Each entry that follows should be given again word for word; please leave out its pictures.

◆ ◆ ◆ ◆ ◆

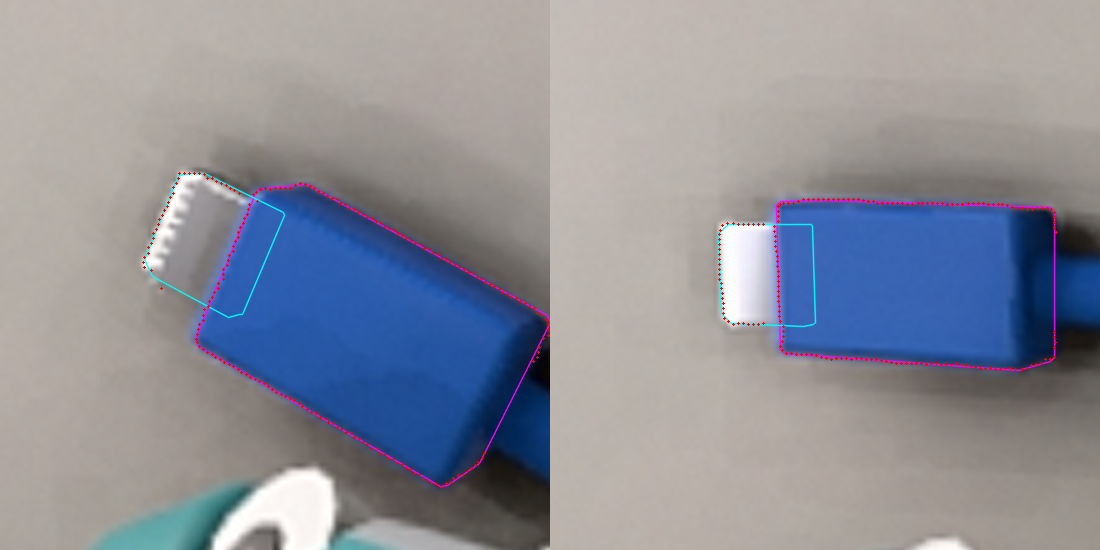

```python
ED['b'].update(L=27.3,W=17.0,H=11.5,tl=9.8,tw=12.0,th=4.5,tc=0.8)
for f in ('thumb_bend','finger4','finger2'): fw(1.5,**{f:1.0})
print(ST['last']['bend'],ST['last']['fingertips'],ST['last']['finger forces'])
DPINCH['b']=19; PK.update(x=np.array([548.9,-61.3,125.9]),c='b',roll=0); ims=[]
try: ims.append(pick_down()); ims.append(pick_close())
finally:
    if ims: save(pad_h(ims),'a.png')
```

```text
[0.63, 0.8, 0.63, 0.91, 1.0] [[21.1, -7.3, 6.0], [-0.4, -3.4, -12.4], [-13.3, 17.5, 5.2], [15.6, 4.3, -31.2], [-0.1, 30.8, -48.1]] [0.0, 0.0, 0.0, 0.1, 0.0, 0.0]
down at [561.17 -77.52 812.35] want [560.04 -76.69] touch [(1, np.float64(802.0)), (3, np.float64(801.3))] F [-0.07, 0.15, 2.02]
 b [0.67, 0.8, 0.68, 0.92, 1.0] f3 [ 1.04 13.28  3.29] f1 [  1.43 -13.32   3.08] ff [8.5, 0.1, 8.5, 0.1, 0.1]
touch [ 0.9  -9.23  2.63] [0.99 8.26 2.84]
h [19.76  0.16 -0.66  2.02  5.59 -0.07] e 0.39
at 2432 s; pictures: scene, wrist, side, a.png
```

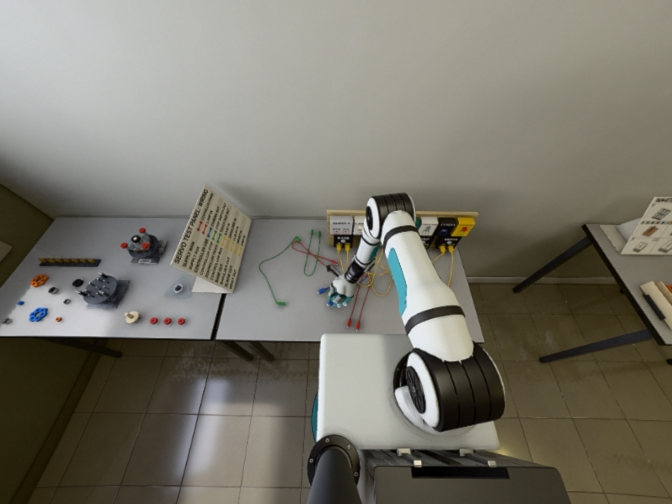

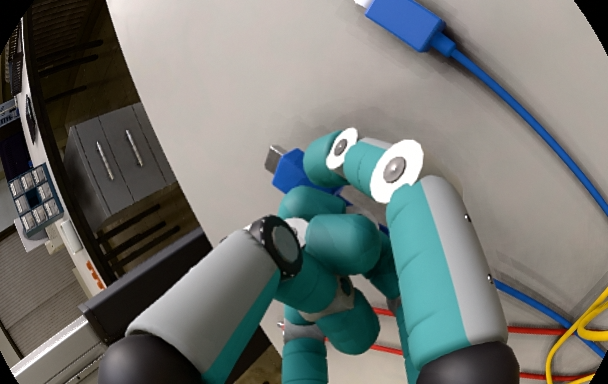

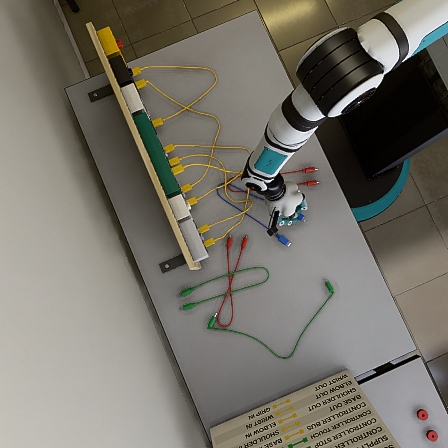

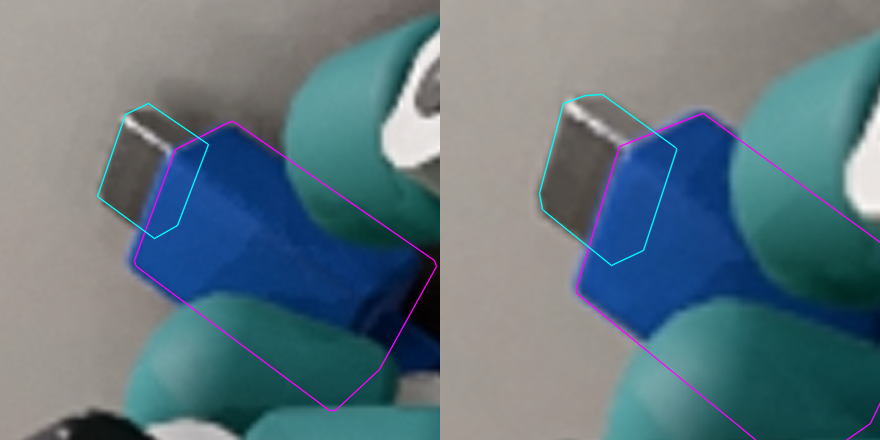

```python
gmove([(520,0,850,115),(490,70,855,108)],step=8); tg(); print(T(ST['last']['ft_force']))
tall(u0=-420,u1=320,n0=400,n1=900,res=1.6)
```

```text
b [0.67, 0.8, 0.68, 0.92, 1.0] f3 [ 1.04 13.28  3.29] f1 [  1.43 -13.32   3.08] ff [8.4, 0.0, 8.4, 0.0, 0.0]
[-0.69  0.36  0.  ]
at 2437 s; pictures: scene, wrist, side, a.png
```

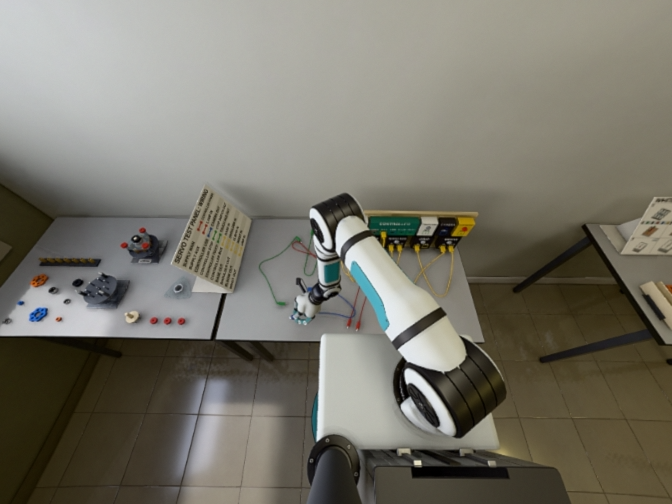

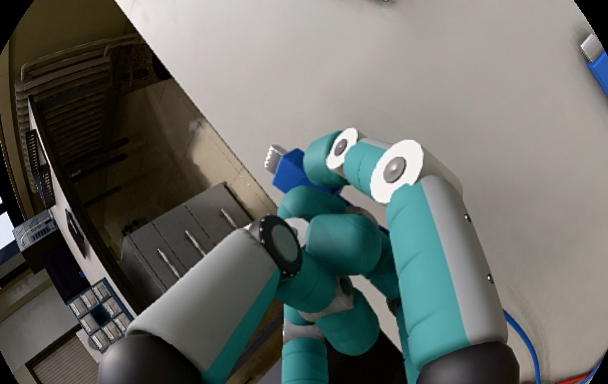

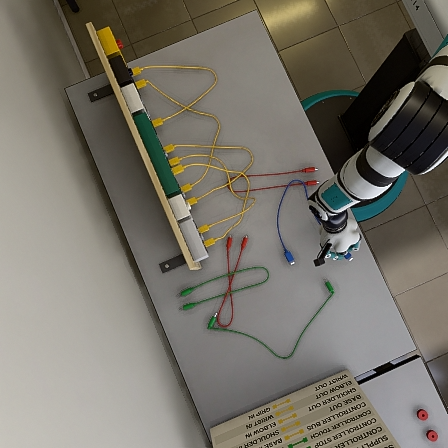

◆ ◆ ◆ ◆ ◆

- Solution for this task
```python
ED['b'].update(L=27.3,W=17.0,H=11.5,tl=9.8,tw=12.0,th=4.5,tc=0.8)
for f in ('thumb_bend','finger4','finger2'): fw(1.5,**{f:1.0})
print(ST['last']['bend'],ST['last']['fingertips'],ST['last']['finger forces'])
DPINCH['b']=19; PK.update(x=np.array([548.9,-61.3,125.9]),c='b',roll=0); ims=[]
try: ims.append(pick_down()); ims.append(pick_close())
finally:
    if ims: save(pad_h(ims),'a.png')
```

```text
[0.63, 0.8, 0.63, 0.91, 1.0] [[21.1, -7.3, 6.0], [-0.4, -3.4, -12.4], [-13.3, 17.5, 5.2], [15.6, 4.3, -31.2], [-0.1, 30.8, -48.1]] [0.0, 0.0, 0.0, 0.1, 0.0, 0.0]
down at [561.17 -77.52 812.35] want [560.04 -76.69] touch [(1, np.float64(802.0)), (3, np.float64(801.3))] F [-0.07, 0.15, 2.02]
 b [0.67, 0.8, 0.68, 0.92, 1.0] f3 [ 1.04 13.28  3.29] f1 [  1.43 -13.32   3.08] ff [8.5, 0.1, 8.5, 0.1, 0.1]
touch [ 0.9  -9.23  2.63] [0.99 8.26 2.84]
h [19.76  0.16 -0.66  2.02  5.59 -0.07] e 0.39
at 2432 s; pictures: scene, wrist, side, a.png
```





```python
gmove([(520,0,850,115),(490,70,855,108)],step=8); tg(); print(T(ST['last']['ft_force']))
tall(u0=-420,u1=320,n0=400,n1=900,res=1.6)
```

```text
b [0.67, 0.8, 0.68, 0.92, 1.0] f3 [ 1.04 13.28  3.29] f1 [  1.43 -13.32   3.08] ff [8.4, 0.0, 8.4, 0.0, 0.0]
[-0.69  0.36  0.  ]
at 2437 s; pictures: scene, wrist, side, a.png
```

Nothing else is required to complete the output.